Geçen hafta doğa için üzücü haberlerle sürekli sarsıldım durdum. Doğaya zarar veriyoruz. İşin üzücü tarafı, bunu da görmezden geliyoruz. Ne amaçla yaptığımızın bile farkında değiliz belki. Böyle gitmez onu biliyorum ve de sürekli yineliyorum. Belki dilimde tüy bitti ama yine de vazgeçmedim.

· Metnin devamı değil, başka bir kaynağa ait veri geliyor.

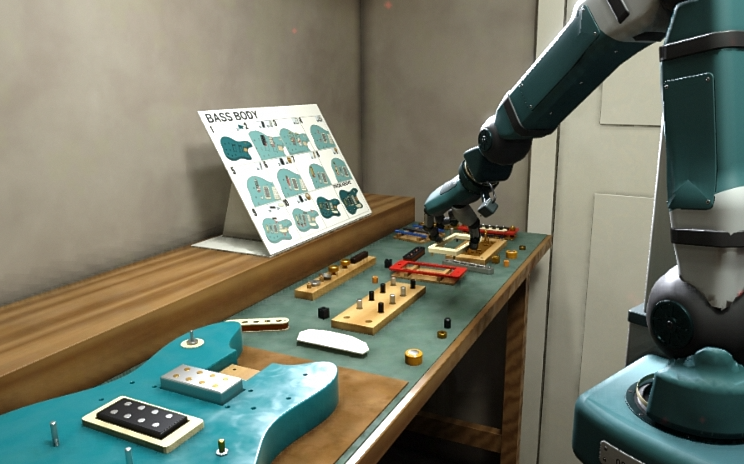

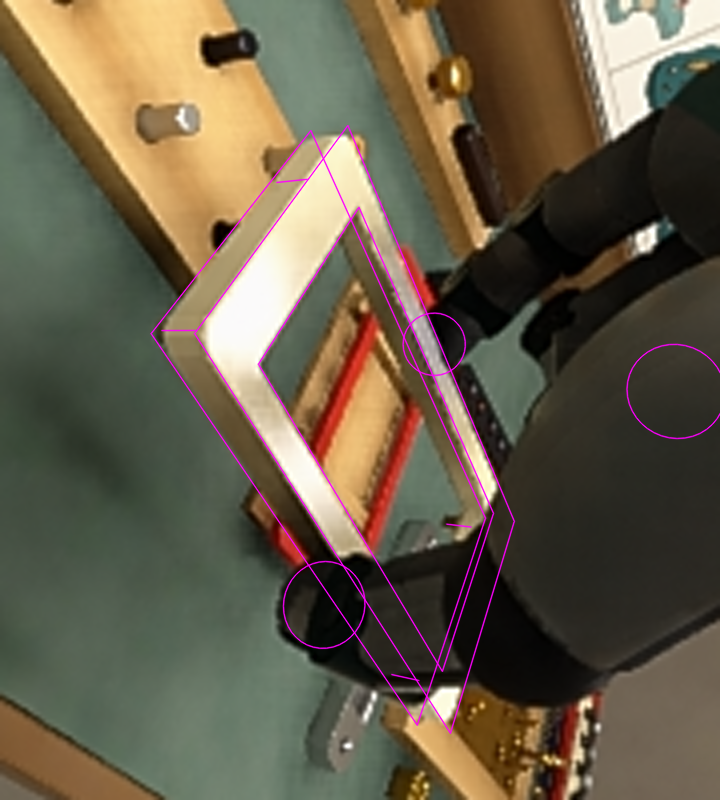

Öncelikle geçen hafta Kantara’da öldürülen bir çift gufi yılanından söz etmek lazım. Bu yılanın diğer ismi Koca Engerek’tir. Bilimsel ismi Macrovipera lebetina lebetina’dır. Alttür olarak adaya endemik yılan türlerimizden biridir aynı zamanda. Sürüngenler çalışma alanım olduğu için sizlere bu konu ile ilgili bir şeyler aktarmadan geçmek istemedim. Kıbrıs’ta bulunan 3 zehirli yılandan en tehlikelisidir. Bunun sebebi de zehir dişlerinin çenenin önünde yer alması ve zehirinin de hemolitik (kan hücrelerini parçalayan) özellikte olmasındandır. Yalnız bugüne kadar Kıbrıs’ta gufi ısırmasından ölen kimse de olmamıştır. Adada yaşamamız bizler için büyük bir avantajdır çünkü olası ısırılma durumunda kolayca hastaneye yetişip tedavi altına alınabiliriz. Bu yılan normal koşullarda kimseye durup dururken saldırmaz. Eğer üzerine basarsanız ya da sizi tehdit olarak algılarsa hiç şüphesiz sizi ısıracaktır. Doğada birçok kez bu yılanla karşı karşıya kaldım. Sürüngenlerle ilgili çalışmalarımdan ötürü sırasında yılan yakaladığım da oldu. Hiçbir zaman bir yılan durup dururken bana saldırmadı. Ne yazık ki Kıbrıs’ta yılanlar ister zehirli olsun isterse de zehirsiz sürekli öldürülüyor. Özellikle gufilerin adına bile tahammül edilemiyor. Arkadaş yok böyle bir şey! Her canlının ekolojik nişi yani doğada üstlendiği bir görevi vardır. Kimse kusura bakmasın zehirlidir diye bir canlıyı öldürmek katliamdan başka bir şey değildir.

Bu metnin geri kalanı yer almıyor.